2026-03-16: Discard statement support (discard!())

Added discard!() macro for the WGSL discard statement (fragment shaders only).

  • discard!() transpiles to discard; in WGSL
  • On the CPU side, sets a thread-local flag checked by dispatch_fragments to suppress the fragment output
  • Execution continues after discard!() (matching WGSL semantics where helper invocations continue running for derivative computation), but the output is discarded
  • Can be called from any function reachable from a fragment entry point, not just the entry point itself
  • Storage/workgroup writes are not yet suppressed on the CPU side for discarded invocations (future work)

2026-05-02: Bumped wgpu and naga to 29

Migrated PipelineLayoutDescriptor::bind_group_layouts to &[Option<&BindGroupLayout>], switched InstanceDescriptor::default() to new_with_display_handle / new_without_display_handle, and updated Surface::get_current_texture() callers to match the new CurrentSurfaceTexture enum.
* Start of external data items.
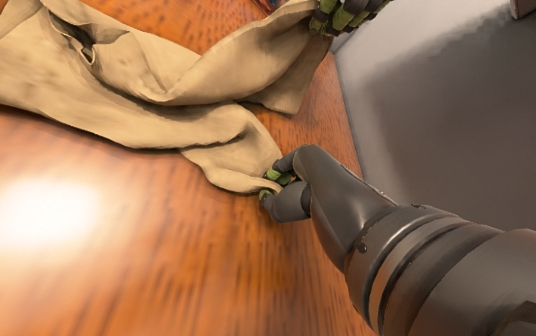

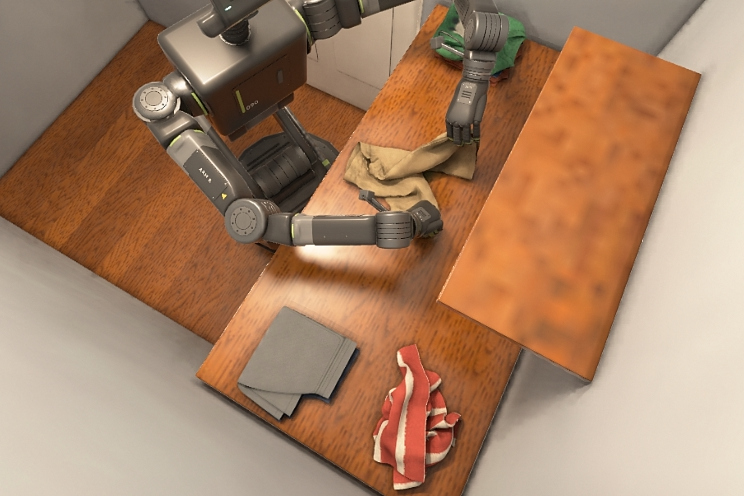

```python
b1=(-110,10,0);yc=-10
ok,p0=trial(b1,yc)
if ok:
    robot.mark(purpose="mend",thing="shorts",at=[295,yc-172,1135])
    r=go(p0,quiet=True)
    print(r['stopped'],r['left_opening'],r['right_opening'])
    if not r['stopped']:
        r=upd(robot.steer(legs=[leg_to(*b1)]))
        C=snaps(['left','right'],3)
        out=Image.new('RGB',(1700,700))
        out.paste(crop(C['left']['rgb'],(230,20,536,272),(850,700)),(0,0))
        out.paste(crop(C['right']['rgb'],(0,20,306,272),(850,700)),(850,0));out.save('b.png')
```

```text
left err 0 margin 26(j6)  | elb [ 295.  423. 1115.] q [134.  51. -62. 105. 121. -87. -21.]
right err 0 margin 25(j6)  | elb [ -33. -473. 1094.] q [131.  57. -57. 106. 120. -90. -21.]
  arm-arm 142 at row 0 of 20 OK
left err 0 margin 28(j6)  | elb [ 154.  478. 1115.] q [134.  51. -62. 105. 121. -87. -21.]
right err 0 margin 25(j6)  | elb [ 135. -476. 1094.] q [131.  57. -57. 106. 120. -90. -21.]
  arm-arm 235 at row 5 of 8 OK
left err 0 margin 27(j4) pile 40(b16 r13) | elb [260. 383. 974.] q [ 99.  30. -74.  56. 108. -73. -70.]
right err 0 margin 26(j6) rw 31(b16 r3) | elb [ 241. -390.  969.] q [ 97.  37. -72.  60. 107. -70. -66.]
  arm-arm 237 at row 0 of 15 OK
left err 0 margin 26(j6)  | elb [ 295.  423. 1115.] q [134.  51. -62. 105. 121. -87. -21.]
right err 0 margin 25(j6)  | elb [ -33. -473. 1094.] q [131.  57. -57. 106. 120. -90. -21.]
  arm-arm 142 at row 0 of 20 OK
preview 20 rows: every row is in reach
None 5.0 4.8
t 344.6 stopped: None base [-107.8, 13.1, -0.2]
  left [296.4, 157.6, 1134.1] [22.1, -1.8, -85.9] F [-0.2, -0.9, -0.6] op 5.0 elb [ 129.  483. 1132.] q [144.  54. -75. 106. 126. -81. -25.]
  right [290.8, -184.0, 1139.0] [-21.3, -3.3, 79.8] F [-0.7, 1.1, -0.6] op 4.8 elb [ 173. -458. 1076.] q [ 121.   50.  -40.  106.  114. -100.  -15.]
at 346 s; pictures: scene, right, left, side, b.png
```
Examples now reconfigure the surface on Outdated and skip the frame on Timeout / Occluded / Lost / Validation instead of panicking.

2026-03-22: Roundtrip tests — bit manipulation, bitcast, packing

Extended roundtrip-tests with 9 new sub-tests covering bit manipulation (clz, popcount, ctz, reverse_bits, first_leading/trailing_bit, extract/insert_bits), bitcast (scalar and vec4 roundtrips), and pack/unpack (4x8/2x16 snorm/unorm/float). Discovered naga/Metal backend bug with firstLeadingBit(0xFFFFFFFF_u).

2026-03-22: Roundtrip tests and fract/round bug fixes

Added roundtrip-tests crate — a standalone binary that validates GPU vs CPU coherence for core numeric builtins (trig, exponential, rounding, clamping, geometric). Found and fixed fract (was using self - trunc(self) instead of WGSL's self - floor(self)) and round (was rounding half away from zero instead of WGSL's half to even).

2026-01-24: RuntimeArray support

Added RuntimeArray<T> type for runtime-sized arrays (WGSL array<T> without size parameter). These are used in storage buffers, typically as the last field of a struct. On CPU, RuntimeArray<T> is backed by Vec<T> with full indexing support. Transpiles to array<T> in WGSL.